A infância é um tempo tido como especial, no qual as nostalgias habitam. Este também é um momento em que, talvez, as pessoas mais precisem de guia e proteção. É ali que se aprende o certo e o errado e se faz necessário o amparo diante de problemas. Isto, porque, teoricamente, as soluções ainda não foram ensinadas. Esses pensamentos podem vir recorrentemente enquanto a projeção de Pixote – A Lei do Mais Fraco acontece.
Dirigido por Hector Babenco (Carandiru), o filme é baseado no livro Pixote – Infância dos Mortos, de José Louzeiro. No enredo é mostrada a trajetória de um garoto de 11 anos, que entra na vida do crime, passando por um reformatório, fazendo parte de uma espécie de gangue e cometendo todos os tipos de delitos possíveis. O tempo inteiro, a obra deixa esta sensação amarga de quem é aquela personagem ilustrada na tela: uma criança, mas que está à margem. Os seus sofrimentos são revelados, mas também as suas forças e seus ímpetos de coragem para continuar sobrevivendo naquela realidade injusta e cruel que reside.
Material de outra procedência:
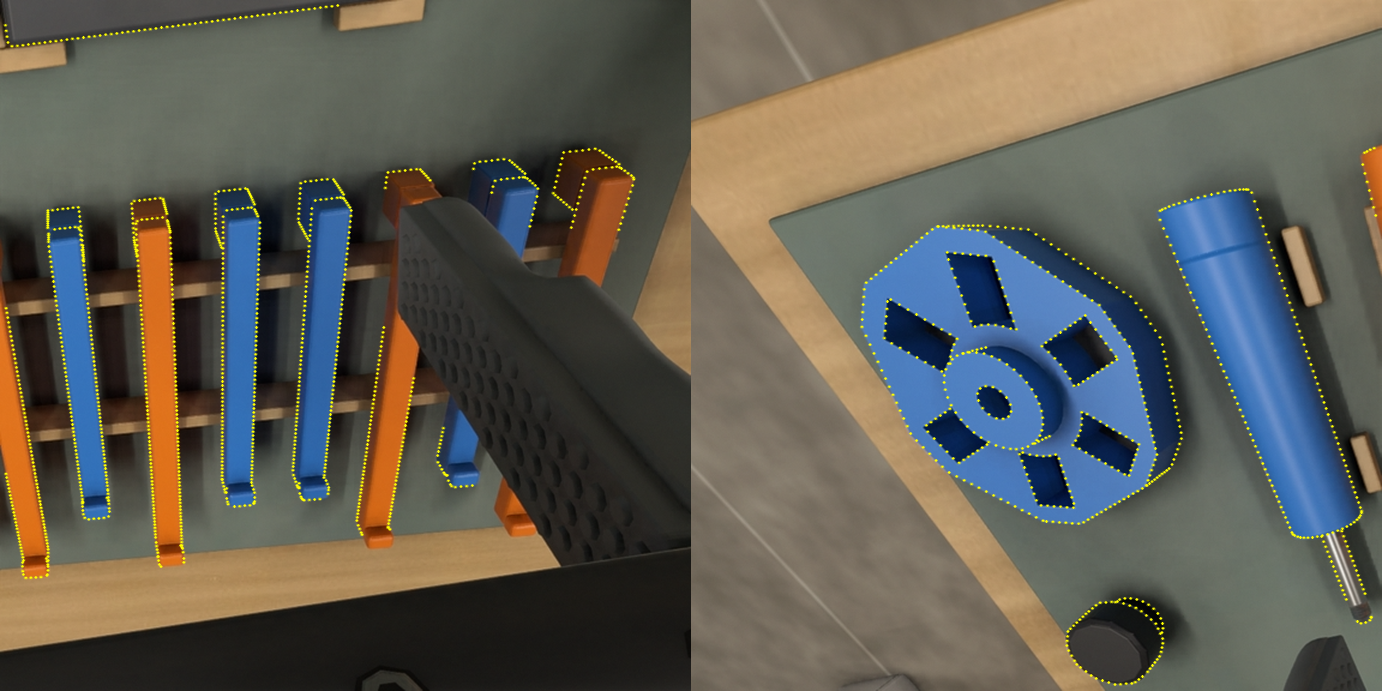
Sempre que o local da infância surge como um lampejo, vem a quebra para os atos de Pixote (Fernando Ramos da Silva) e de seus amigos, também menores de idade, que deveriam estar protegidos e não subjugados, porém que precisam continuar neste embate por suas próprias existências. Estes elementos são fomentados pela técnica, que eleva a potencialidade da narrativa, através de enquadramentos que traduzem os sentimentos das personagens, como na cena de Pixote com Lilica (Jorge Julião) na praia. O público se depara com um momento de lazer deles, mas também do constante lembrete de que a dupla está sempre em tensão. O quadro traz eles um do lado do outro, mas contemplativos, em alguns momentos dos diálogos, como se mesmo que sempre buscassem escapar isto fosse impossível.
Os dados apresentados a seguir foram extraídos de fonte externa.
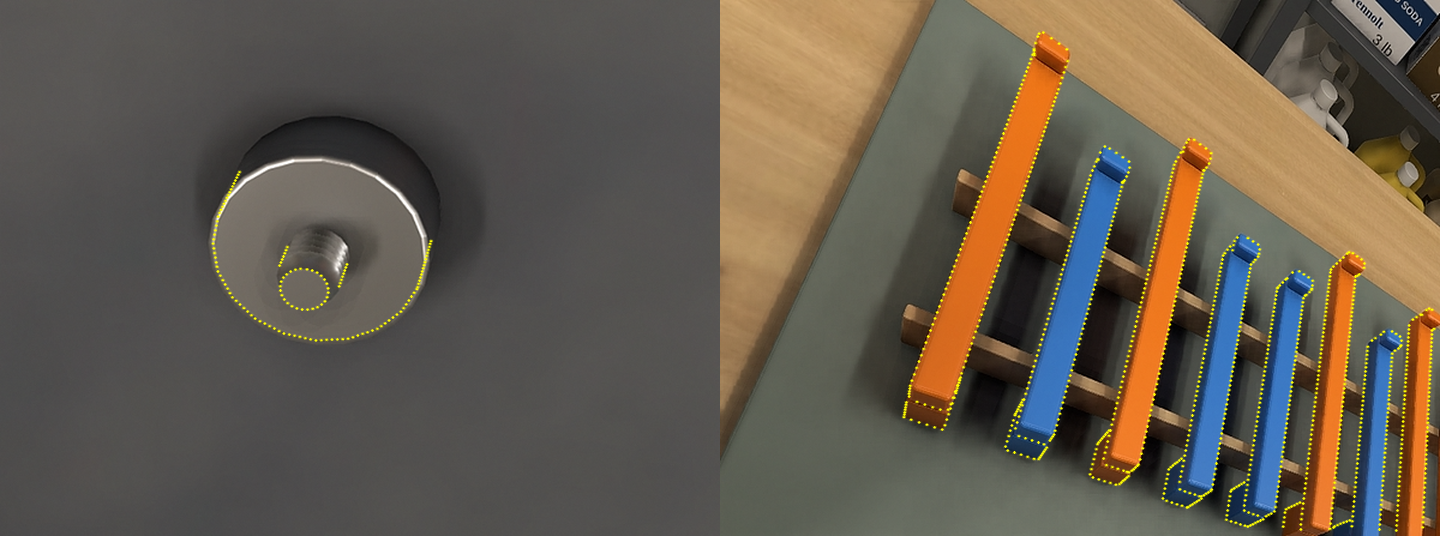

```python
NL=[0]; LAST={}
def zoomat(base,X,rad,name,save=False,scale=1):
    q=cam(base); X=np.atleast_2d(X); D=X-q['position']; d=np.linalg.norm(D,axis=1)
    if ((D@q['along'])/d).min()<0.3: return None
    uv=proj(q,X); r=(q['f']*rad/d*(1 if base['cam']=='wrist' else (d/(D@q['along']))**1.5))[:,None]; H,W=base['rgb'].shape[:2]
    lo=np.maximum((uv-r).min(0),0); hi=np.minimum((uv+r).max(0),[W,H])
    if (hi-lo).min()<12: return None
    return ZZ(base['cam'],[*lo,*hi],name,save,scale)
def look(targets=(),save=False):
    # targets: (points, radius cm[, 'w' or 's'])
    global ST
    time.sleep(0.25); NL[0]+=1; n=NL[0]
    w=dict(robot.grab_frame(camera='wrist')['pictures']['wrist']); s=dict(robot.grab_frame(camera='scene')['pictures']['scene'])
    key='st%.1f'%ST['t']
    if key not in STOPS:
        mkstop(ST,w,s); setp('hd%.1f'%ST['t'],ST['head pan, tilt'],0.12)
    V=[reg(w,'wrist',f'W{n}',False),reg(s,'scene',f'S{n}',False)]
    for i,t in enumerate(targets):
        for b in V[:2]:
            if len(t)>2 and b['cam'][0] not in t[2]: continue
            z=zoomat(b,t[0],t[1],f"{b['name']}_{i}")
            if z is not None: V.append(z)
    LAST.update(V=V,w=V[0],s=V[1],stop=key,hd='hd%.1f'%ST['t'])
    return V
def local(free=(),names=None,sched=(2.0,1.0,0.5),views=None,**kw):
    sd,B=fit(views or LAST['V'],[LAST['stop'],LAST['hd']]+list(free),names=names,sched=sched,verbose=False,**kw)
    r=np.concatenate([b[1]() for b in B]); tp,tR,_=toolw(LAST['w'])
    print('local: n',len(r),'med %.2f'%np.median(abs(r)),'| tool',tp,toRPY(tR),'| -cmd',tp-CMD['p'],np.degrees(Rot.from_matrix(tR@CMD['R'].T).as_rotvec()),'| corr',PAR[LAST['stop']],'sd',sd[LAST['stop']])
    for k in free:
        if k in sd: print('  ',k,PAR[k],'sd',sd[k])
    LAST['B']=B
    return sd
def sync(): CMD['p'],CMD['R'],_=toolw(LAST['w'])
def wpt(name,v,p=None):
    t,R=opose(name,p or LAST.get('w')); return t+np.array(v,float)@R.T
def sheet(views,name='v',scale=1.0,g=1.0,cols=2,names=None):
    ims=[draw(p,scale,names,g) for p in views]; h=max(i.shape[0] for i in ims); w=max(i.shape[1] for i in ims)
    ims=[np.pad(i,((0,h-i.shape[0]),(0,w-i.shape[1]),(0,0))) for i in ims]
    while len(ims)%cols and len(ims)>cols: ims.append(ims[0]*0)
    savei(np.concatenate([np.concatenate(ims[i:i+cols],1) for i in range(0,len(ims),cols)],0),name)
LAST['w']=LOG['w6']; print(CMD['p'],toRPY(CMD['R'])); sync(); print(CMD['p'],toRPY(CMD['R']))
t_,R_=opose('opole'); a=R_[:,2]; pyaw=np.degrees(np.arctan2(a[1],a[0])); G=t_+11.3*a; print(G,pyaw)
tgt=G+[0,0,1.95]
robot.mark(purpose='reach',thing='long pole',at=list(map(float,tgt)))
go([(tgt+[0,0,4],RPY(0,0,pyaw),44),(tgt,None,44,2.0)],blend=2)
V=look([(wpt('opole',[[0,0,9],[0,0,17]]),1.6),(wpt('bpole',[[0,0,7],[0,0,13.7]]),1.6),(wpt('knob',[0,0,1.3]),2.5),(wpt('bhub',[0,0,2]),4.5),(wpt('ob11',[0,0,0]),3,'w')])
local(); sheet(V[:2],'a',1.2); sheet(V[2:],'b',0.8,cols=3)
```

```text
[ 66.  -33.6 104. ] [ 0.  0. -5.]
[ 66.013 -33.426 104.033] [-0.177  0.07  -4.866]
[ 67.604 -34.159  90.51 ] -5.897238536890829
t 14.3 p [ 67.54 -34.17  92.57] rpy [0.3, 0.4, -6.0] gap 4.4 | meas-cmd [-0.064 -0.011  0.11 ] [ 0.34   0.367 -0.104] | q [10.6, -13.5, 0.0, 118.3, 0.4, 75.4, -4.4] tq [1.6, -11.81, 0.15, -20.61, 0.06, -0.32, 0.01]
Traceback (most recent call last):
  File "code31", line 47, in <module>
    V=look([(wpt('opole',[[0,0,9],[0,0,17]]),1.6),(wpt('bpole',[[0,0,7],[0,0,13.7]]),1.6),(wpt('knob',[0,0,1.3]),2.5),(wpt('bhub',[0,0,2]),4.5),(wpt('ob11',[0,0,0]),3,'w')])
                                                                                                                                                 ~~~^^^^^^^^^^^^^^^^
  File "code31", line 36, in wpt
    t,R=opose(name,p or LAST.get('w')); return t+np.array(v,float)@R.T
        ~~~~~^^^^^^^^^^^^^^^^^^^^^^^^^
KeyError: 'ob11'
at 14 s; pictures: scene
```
A iluminação também contribui para as atmosferas criadas, principalmente quando eles estão no reformatório. É como se a luz sempre informasse os estabelecimentos de poder e/ou ações dentro das sequências. Há o contraponto do que poderia ser visto ou não neste jogo e também nas sugestões de suspensão e relaxamento, diante do que ocorre no longa. Um exemplo do ápice desta característica é a cena em que alguns garotos são levados de carro para longe e dois deles são assassinados. O que é visto ou não provoca sensações. A dúvida do que está por vir também enerva quem assiste aos fatos, justamente porque há esta composição feita com as sombras e a luminosidade, além do som e das vozes que sugerem mais do que expõem com obviedade.
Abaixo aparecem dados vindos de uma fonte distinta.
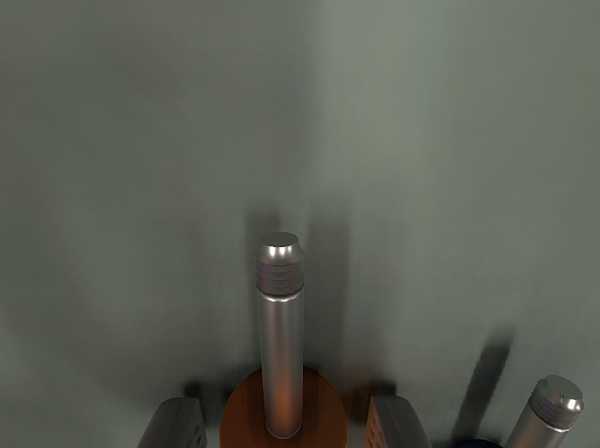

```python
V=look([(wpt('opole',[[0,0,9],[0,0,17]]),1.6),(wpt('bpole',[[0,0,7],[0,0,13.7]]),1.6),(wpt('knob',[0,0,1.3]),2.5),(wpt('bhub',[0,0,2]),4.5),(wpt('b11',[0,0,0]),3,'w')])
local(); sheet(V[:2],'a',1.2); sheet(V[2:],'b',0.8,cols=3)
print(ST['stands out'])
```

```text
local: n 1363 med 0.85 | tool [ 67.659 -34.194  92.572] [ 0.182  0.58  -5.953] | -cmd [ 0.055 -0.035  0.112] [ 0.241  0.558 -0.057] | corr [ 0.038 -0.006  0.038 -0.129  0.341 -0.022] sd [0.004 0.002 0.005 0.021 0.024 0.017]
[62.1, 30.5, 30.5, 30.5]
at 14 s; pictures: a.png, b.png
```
Por fim, em termos positivos, pode-se destacar três figuras do elenco que trazem composições equilibradas e que conseguem jogar em cena com os jovens intérpretes, fazendo as atuações deles crescerem. São eles: Tony Tornado (Rei do Rio), Marília Pêra (Central do Brasil) e Elke Maravilha (Zuzu Angel). São figuras ficcionais que trazem um peso e marcas consigo. Além disso, eles, cada um de seu modo, infligem pressão e certo temor para as crianças, evocando um ar de distanciamento, principalmente em gestos contidos que explodem e em olhares fixos.
Há, no entanto, um incômodo que perpassa a produção. Quando é preciso se fazer as transições de fases que Pixote passa (entrada no reformatório, fuga, encontro com Cristal etc) há sempre uma queda rítmica e certa demora para a liga da história retornar. Entre as perdas dos companheiros, por qualquer que sejam os motivos, a força do papel principal vai se esvaindo, quando ele deveria segurar o que já havia sido construído.